Programa de Pós Graduação Stricto Sensu em Direito


Linha de Pesquisa: Direito do Trabalho, Modernidade e Democracia
Disciplina: Metodologia
Professor: Vinícius Diniz

Camila de Paula Guimarães Baía


Karine Matoso

RESUMO DE AULA, EXPOSTA EM FORMA DE SEMINÁRIO SOBRE A


OBRA “CONHECIMENTO OBJETIVO – KARL R. POPPER"
CAPÍTULO 3 – EPISTEMOLOGIA SEM UM SUJEITO CONHECEDOR

BELO HORIZONTE
2020
Capítulo 3 – Epistemologia sem um sujeito conhecedor

1) Três testes sobre Epistemologia e o Terceiro Mundo

O principal tópico da palestra será o “terceiro mundo”, que é o mundo de


conteúdos objetivos do pensamento, especialmente de pensamentos científicos,
poéticos e obras de arte.
Popper considera, primordialmente, a existência de três mundos:
- 1º mundo – mundo de objetos físicos ou estados materiais;
- 2º mundo – mundo de estados da consciência ou estados mentais;
- 3 º mundo – mundo de conteúdos objetivos de pensamento.
Os habitantes desse 3º mundo seriam: sistemas teóricos, problemas e
situações de problema, argumentos críticos (principal - estado de uma discussão,
estado de um argumento crítico) e conteúdo de revistas, livros e bibliotecas.
Ao sustentar um 3º mundo provoca os filósofos de crença, que estão
interessados em nossas crenças subjetivas.

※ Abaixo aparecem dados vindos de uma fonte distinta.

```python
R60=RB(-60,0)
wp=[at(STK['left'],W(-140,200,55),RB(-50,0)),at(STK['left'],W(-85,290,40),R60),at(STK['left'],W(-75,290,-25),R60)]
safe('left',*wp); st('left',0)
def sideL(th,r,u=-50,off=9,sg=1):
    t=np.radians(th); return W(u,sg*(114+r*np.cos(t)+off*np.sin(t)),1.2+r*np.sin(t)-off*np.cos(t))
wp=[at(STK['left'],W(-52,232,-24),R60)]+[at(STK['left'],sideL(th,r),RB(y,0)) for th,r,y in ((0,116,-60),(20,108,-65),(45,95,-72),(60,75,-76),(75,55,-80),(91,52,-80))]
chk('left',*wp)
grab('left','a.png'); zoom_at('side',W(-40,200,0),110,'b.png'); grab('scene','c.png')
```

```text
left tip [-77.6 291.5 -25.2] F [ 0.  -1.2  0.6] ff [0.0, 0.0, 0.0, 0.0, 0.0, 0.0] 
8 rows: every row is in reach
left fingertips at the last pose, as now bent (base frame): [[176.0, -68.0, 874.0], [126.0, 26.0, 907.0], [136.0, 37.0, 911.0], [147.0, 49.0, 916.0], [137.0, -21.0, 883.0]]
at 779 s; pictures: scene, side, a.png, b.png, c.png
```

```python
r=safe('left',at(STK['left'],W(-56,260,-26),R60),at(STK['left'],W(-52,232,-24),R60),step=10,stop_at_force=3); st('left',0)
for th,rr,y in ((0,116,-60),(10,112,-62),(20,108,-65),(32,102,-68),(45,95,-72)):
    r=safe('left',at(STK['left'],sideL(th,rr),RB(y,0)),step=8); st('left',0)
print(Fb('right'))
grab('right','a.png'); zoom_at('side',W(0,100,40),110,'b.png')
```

O Autor é um realista. Sugere que há
mundos materiais e um mundo de estado de consciência e que esses 2 interagem. E há
também um 3º mundo.
Os opositores do 3º mundo argumentam que todos esses habitantes do 3º
mundo já pertencem ao 2º mundo, uma vez que pertencem aos estados mentais. Já o
Autor entende que não se pode relegar todas essas entidades ao 2º mundo.
Para justificar a existência mais ou menos independente do 3º mundo o Autor
considera 2 experiências de pensamento:
- Experiência 1 – todas as máquinas, equipamentos e aprendizado subjetivo
(pessoas) são destruídos. Mas sobrevivem bibliotecas e a capacidade humana de
aprender com elas.
- Experiência 2 – todas as máquinas, equipamentos e aprendizado subjetivo
(pessoas) são destruídos. Não sobrevivem bibliotecas e a capacidade humana de
aprender com elas. Desse modo nossa capacidade de aprender com os livros tornou-se
inútil. Não haverá reaparecimento de nossa civilização por muitos anos.
O Autor defende, nessa parte do texto, 3 teses principais, relacionadas à
epistemologia (teoria do conhecimento científico).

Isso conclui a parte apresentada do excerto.